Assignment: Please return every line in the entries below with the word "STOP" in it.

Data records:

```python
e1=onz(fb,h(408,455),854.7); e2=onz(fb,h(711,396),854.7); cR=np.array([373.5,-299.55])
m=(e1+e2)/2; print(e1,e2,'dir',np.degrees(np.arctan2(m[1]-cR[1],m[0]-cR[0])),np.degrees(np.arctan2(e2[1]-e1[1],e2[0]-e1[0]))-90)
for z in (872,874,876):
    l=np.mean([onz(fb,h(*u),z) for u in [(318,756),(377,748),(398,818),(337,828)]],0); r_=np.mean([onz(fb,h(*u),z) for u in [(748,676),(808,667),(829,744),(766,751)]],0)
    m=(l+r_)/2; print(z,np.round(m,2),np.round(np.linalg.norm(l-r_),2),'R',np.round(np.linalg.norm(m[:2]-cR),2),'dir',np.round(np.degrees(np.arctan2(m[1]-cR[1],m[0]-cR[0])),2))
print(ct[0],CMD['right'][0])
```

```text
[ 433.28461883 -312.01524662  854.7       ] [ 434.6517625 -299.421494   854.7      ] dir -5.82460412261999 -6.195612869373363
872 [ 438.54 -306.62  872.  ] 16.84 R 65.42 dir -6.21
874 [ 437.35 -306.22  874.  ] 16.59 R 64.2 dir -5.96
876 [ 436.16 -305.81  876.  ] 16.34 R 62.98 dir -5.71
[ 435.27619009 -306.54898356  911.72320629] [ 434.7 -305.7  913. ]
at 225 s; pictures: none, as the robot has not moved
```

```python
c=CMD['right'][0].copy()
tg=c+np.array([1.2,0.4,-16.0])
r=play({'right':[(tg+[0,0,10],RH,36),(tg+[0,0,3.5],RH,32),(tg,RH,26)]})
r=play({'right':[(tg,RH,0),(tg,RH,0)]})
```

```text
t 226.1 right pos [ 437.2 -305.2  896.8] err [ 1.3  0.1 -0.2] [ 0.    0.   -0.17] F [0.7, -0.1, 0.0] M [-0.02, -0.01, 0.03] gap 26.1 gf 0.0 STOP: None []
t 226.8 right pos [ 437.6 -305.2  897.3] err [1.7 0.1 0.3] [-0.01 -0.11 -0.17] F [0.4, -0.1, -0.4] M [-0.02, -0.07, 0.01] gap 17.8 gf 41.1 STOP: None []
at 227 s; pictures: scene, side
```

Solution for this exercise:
t 226.1 right pos [ 437.2 -305.2  896.8] err [ 1.3  0.1 -0.2] [ 0.    0.   -0.17] F [0.7, -0.1, 0.0] M [-0.02, -0.01, 0.03] gap 26.1 gf 0.0 STOP: None []
t 226.8 right pos [ 437.6 -305.2  897.3] err [1.7 0.1 0.3] [-0.01 -0.11 -0.17] F [0.4, -0.1, -0.4] M [-0.02, -0.07, 0.01] gap 17.8 gf 41.1 STOP: None []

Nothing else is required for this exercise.